La naturalización de la desigualdad. Diamela Eltit (Premio Nacional de Literatura 2018)

por La Nueva Mirada

(*Exposición realizada en Congreso Futuro 2019)

Ya sabemos de manera fehaciente y más aun irrebatible que en Chile, como otros países de América Latina (aunque no todos) existe y transcurre una impresionante desigualdad. Que la puesta en marcha del neoliberalismo global se ha articulado desde la producción de un horizonte desigual que no termina de profundizarse. A tal punto que ya la palabra misma “desigualdad” ha perdido su dramatismo para transformarse en una palabra técnica, retórica, sin cuerpos, sin territorios, sin hablas.
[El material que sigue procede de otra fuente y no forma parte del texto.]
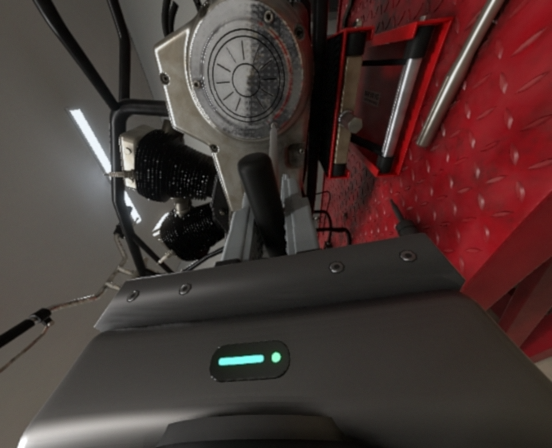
Se habita en diversos mundos. A la manera de un ajedrez, las figuras sociales se agrupan en un tablero donde cada lugar está determinado por las reglas de juego y allí los peones van, como no, al sacrificio porque son los elegidos para la sobrevivencia de los otros. El peón forma parte de una constelación. Las otras figuras del tablero de ajedrez portan según las reglas del juego  lugares estratégicos, son altas, definidas, estéticas, el peón es plano, inadvertido, neutro.

Algo así. O más todavía.

A tal punto que ya la palabra misma “desigualdad” ha perdido su dramatismo para transformarse en una palabra técnica, retórica, sin cuerpos, sin territorios, sin hablas.

La naturalización de la desigualdad ocurre y transcurre sin mayores sobresaltos. Pero se trata de un mero espejismo, de una falsa superficie. Es violencia pura, ya explícita (la presencia infatigable de la policía en las zonas populosas), o simbólica, me refiero a la colonización de los imaginarios en los segregados que naturalizan su desigualdad social como un  hecho merecido, “normal”.

Esa violencia simbólica y material, se devuelve en violencia. Existen “buenos segregados” y “malos segregados”, me refiero a ese creciente y aterrador número de ciudadanos que se desagregan y emprenden de manera cada vez más exponencial la ruta del delito fundamentalmente contra la propiedad. Desde luego el delito bajo distintas formas ha sido siempre parte del escenario social, pero me refiero aquí a su proliferación actual que parece incontenible.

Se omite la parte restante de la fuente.